So this Midrashic solution to a textual problem eventually became an important concept and what is called the Kabbalah. Whole books have been written about what it refers to as the buried light. So the hidden light. And so you can see in the text if you think again metaphorically the text talks about the light being manifest and there's a separation between the light and the darkness.
God's uncreated light is only manifest in a certain sphere and we will say that that's what the Garden of Eden is. It's a place where God's presence and God's glory is fully manifest. And the mandate of human beings was to take the Garden of Eden and extend that environment throughout the earth. And so there is a separation between where God's presence his glory is fully manifest. There's a distinction between the Garden of Eden and the rest of creation.
We see that we're going to see that in the text. Let's look at what some other church fathers said. This is Tertullian from 155 who lived from 155 to 220 AD of Carthage. He was an early Christian apologist and theologian. He believed that the light was the physical manifestation of Christ's glory early in creation week for millennia before the incarnation. Now you will see the second person of the Trinity all over the Old Testament.
So in the Gospel of John, John testifies that the Logos, the second person of the Trinity was present with God and participating in the work of creation. So Tertullian is working off of good biblical exegesis. Then therefore, this is Tertullian again, then therefore does the word also himself assume his own form and glorious garb, his own sound and vocal utterance. When God says, let there be light. This is the perfect nativity of the word when he proceeds forth from God.

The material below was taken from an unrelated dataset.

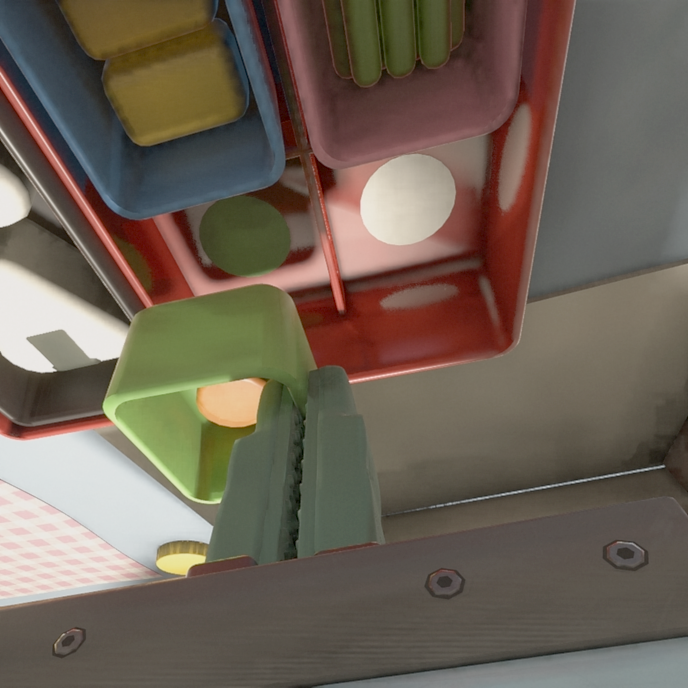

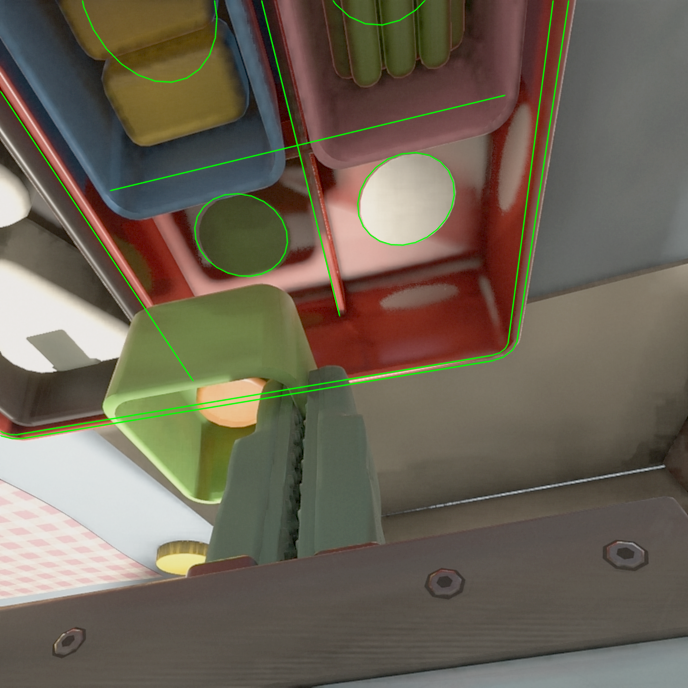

But in respect of the previous works of the world, what says the scripture in the first statement indeed is made when the sun has not yet appeared and God said, let there be light and there was light immediately. There appears the word and the true light, which lights man on his coming into the world. From John chapter one, verse nine and through him also came light upon the world. From that moment, God willed creation to be affected in the word Christ being present and ministering unto him.
And so God created again, that makes good sense. If you understand God walking in the garden, in the cool of the day, God being an uncreated being, Jesus Christ, the second person of the Trinity being an uncreated being, co-equal, co-eternal with God the father, but in his form, a man. Anytime you see God in the form of the man, in the form of a man, think of the second person of the Trinity. Carrying on with another church father, Irenaeus.
In previous times, man, it is true, was said to have been made according to the image of God, but he was not revealed as such for the word, according to whose image man was made, was still invisible. Therefore, also man easily lost to the likeness. But when the word of God was made flesh, he confirmed both image and likeness. For on the one hand, Jesus truly showed the image by becoming what his image was.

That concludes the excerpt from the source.